Dahulu betapa rumitnya
berhubungan dengan orang lain yang jaraknya sangat jauh dengan kita, misalnya
di luar kota atau daerah menggunakan media komunikasi di era ‘80 hingga 90-an?
Jika mengirim surat melalui pos, tentunya memakan waktu yang cukup lama dan
pada saat itu juga baik telepon maupun handphone jumlahnya sangatlah terbatas.

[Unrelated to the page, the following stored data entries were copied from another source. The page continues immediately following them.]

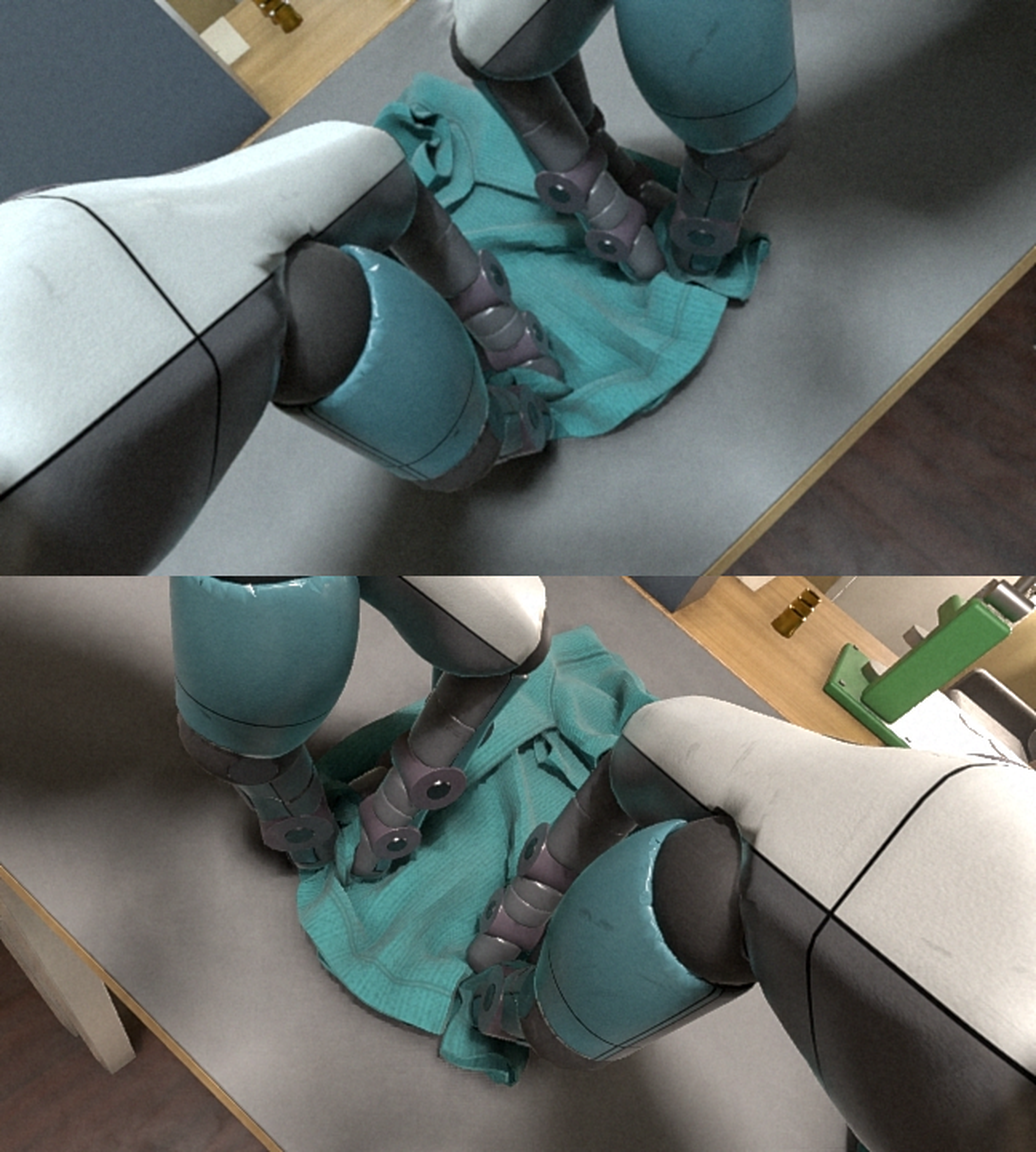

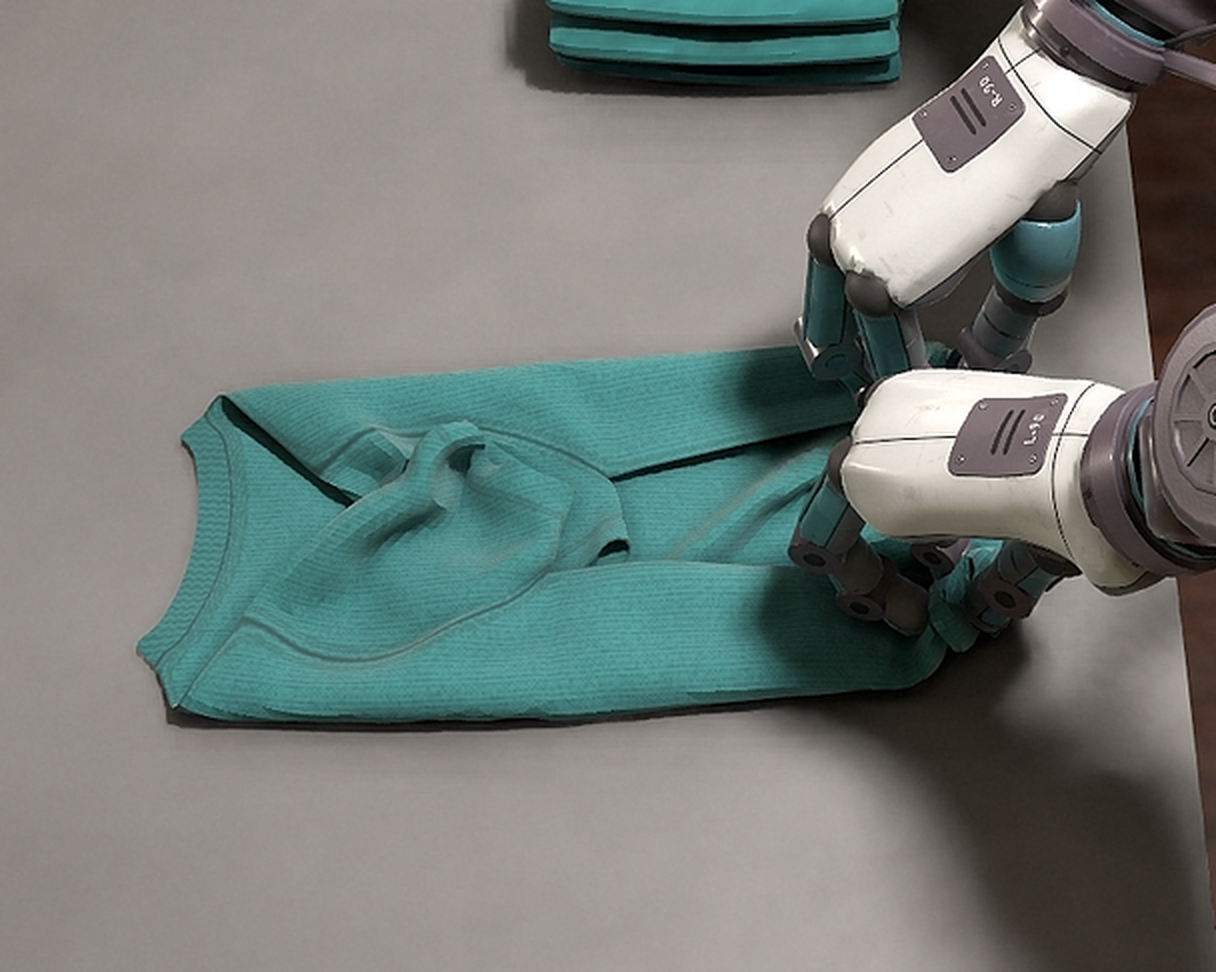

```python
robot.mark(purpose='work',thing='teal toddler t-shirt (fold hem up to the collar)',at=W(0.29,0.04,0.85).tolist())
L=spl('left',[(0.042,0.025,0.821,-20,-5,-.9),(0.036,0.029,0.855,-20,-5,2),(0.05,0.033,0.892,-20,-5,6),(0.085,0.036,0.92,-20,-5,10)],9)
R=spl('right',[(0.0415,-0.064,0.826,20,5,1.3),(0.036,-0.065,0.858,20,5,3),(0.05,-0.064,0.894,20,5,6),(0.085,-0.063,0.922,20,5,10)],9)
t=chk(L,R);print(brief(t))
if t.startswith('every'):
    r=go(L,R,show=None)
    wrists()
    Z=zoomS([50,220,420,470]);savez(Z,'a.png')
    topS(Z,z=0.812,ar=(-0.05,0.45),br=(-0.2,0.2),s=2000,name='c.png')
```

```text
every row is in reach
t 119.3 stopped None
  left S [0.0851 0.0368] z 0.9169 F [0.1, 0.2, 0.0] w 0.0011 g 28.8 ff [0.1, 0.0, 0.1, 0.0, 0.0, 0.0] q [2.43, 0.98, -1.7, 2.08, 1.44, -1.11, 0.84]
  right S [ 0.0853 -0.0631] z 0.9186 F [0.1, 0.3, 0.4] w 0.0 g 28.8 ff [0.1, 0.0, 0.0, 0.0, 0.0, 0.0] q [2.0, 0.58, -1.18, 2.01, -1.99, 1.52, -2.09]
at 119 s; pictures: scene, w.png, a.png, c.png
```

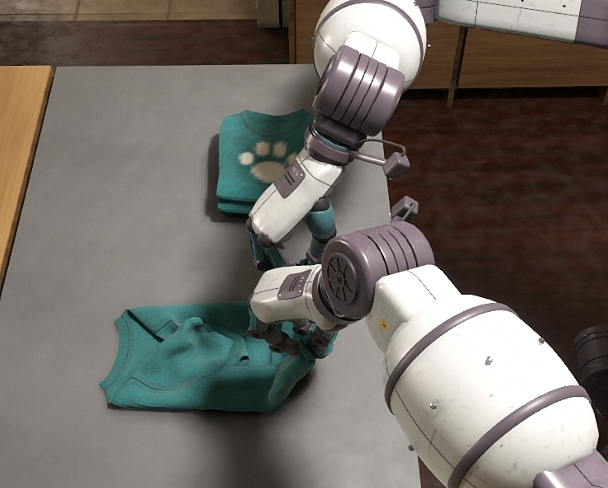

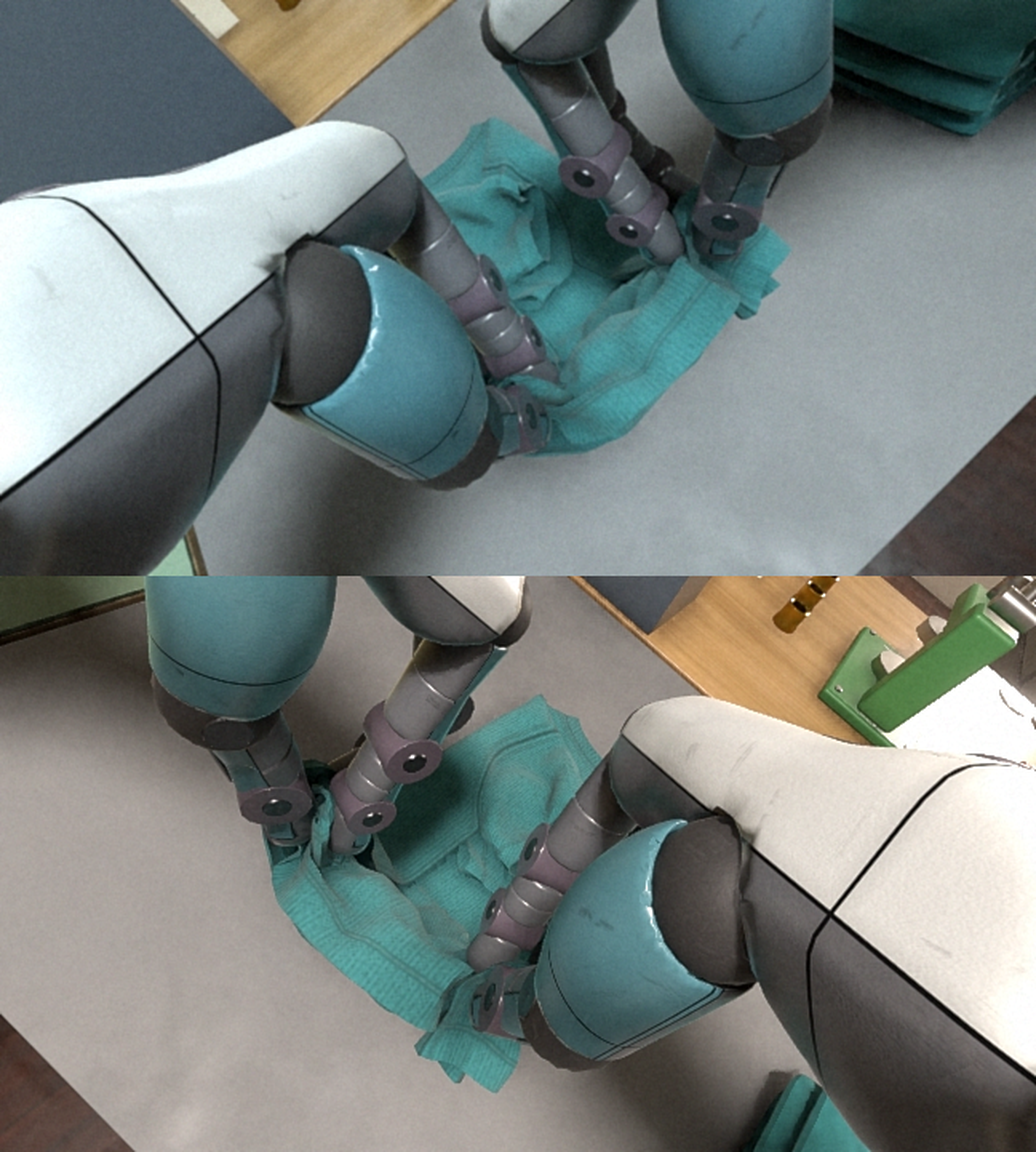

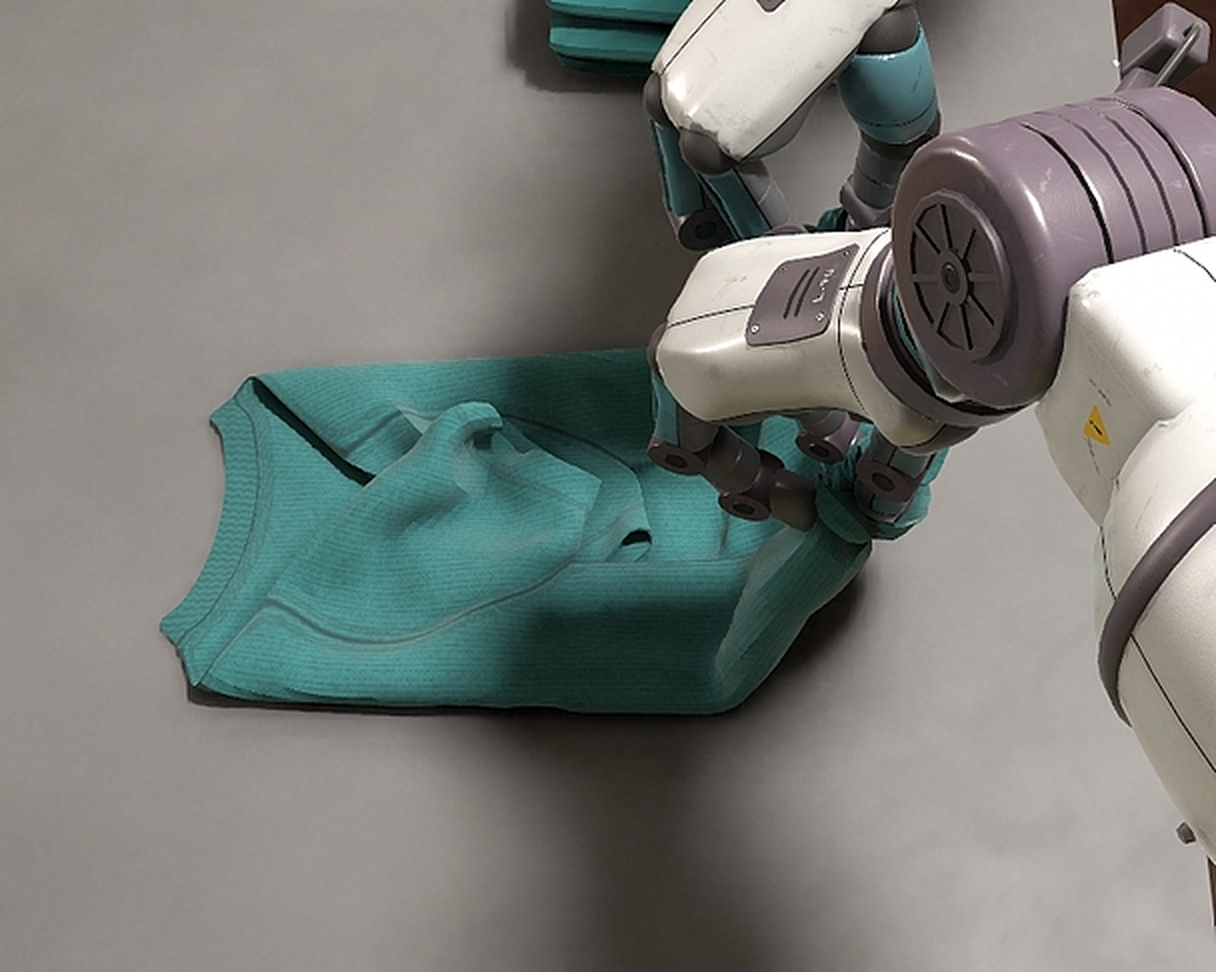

Bagi masyarakat yang tidak memiliknya, mungkin dapat memanfaatkan warung
telepon (wartel) dengan tarif yang cukup mahal untuk berkomunikasi interlokal.
Akan tetapi, kesulitan
tersebut kini tak akan lagi dirasakan. Pergerakan globalisasi yang semakin maju
nyatanya mampu mendorong manusia untuk melakukan perubahan secara fisik maupun
intelektual. Hal inilah yang kemudian menimbulkan terjadinya perkembangan
teknologi komunikasi dan informasi yang semakin modern. Semakin canggih suatu
teknologi, semakin berkurang pula halangan-halangan yang membuat telekomunikasi
tersendat.
Berbagai bentuk teknologi
dilahirkan untuk membantu manusia berkomunikasi. Contoh dari teknologi tersebut
ialah, internet. Internet menyediakan bermacam layanan yang mampu membuat
manusia dari segala penjuru dunia terkoneksi dan berinteraksi dengan sangat
baik. Peristiwa ini yang lalu dikenal dengan Global Village, yang mana jarak
fisik ataupun geografis bukan lagi menjadi penghalang proses komunikasi,
sehingga manusia kini dapat berinteraksi dan hidup dalam skala global.
Disamping itu dalam hal ini
muncul pula penerapan konsep kosmopolitanisme dalam pemanfaatan media oleh
kategori sosial tertentu. Misalnya, kelompok orang-orang yang betul-betul
memanfaatkan internet dengan tujuan positif, maka mereka dapat menolak atau
memilih untuk tidak menggunakannya untuk tujuan negatif.